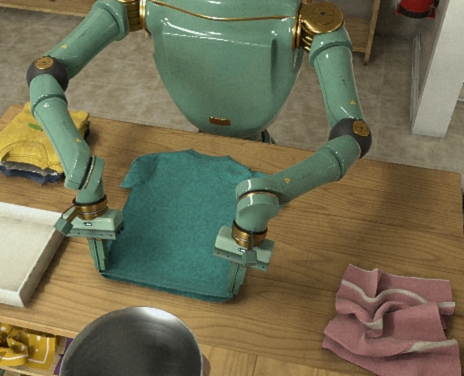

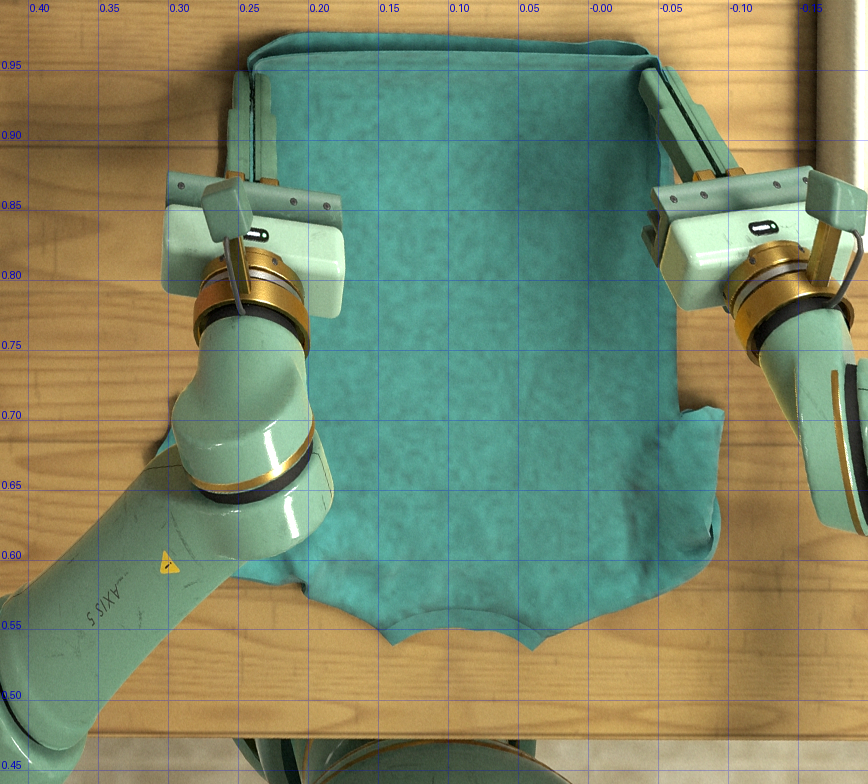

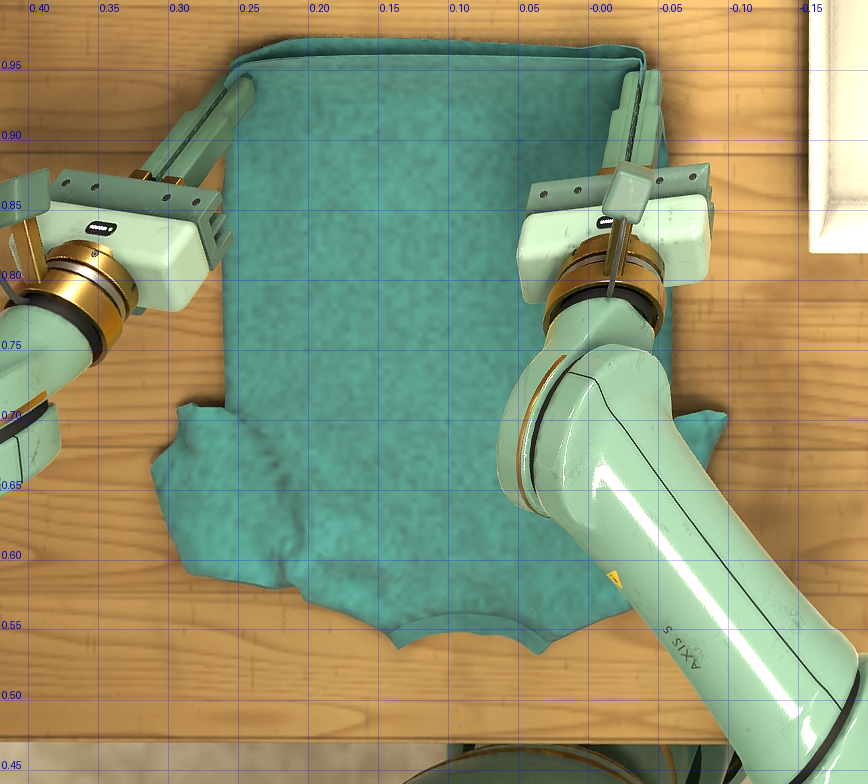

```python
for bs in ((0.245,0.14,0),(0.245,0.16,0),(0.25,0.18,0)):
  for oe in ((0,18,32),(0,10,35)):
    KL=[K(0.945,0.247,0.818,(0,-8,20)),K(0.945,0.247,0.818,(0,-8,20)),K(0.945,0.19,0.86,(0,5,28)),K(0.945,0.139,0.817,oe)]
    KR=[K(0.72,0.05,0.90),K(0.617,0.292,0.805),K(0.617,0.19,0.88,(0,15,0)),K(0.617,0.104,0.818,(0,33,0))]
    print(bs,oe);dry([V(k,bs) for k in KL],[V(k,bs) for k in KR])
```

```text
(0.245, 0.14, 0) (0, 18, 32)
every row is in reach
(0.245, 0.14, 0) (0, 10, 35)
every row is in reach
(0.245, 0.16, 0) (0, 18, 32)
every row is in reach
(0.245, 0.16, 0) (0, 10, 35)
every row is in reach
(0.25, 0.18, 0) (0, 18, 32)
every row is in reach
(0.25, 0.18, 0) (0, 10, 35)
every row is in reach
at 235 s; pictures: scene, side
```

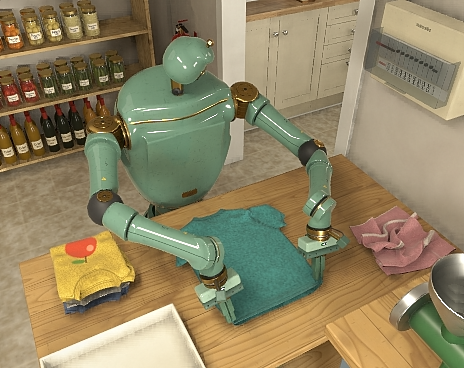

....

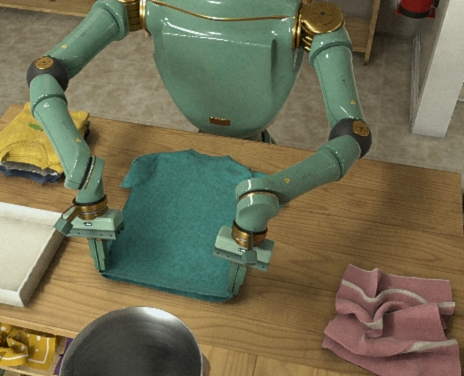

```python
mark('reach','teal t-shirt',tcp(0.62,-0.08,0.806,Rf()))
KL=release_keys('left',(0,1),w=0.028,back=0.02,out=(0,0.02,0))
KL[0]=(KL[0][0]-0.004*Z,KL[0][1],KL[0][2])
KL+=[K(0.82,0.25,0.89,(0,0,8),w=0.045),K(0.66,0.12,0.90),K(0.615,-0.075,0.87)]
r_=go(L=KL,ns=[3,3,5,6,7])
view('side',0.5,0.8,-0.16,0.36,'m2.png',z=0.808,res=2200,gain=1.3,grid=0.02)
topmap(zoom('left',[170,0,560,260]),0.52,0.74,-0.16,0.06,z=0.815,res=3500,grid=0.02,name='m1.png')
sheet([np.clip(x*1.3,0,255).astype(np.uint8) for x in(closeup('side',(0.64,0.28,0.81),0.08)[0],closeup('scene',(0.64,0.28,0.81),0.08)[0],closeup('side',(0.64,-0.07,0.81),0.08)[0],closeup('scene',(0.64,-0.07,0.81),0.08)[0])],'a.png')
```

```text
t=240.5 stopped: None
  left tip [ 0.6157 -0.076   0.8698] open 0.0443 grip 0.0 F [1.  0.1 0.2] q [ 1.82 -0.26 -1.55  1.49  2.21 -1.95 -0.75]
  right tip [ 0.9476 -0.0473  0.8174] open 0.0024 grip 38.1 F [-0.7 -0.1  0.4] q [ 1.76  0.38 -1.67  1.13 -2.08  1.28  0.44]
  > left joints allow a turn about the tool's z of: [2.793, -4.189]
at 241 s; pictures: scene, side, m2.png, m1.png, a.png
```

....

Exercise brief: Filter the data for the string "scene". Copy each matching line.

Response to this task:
at 235 s; pictures: scene, side
sheet([np.clip(x*1.3,0,255).astype(np.uint8) for x in(closeup('side',(0.64,0.28,0.81),0.08)[0],closeup('scene',(0.64,0.28,0.81),0.08)[0],closeup('side',(0.64,-0.07,0.81),0.08)[0],closeup('scene',(0.64,-0.07,0.81),0.08)[0])],'a.png')
at 241 s; pictures: scene, side, m2.png, m1.png, a.png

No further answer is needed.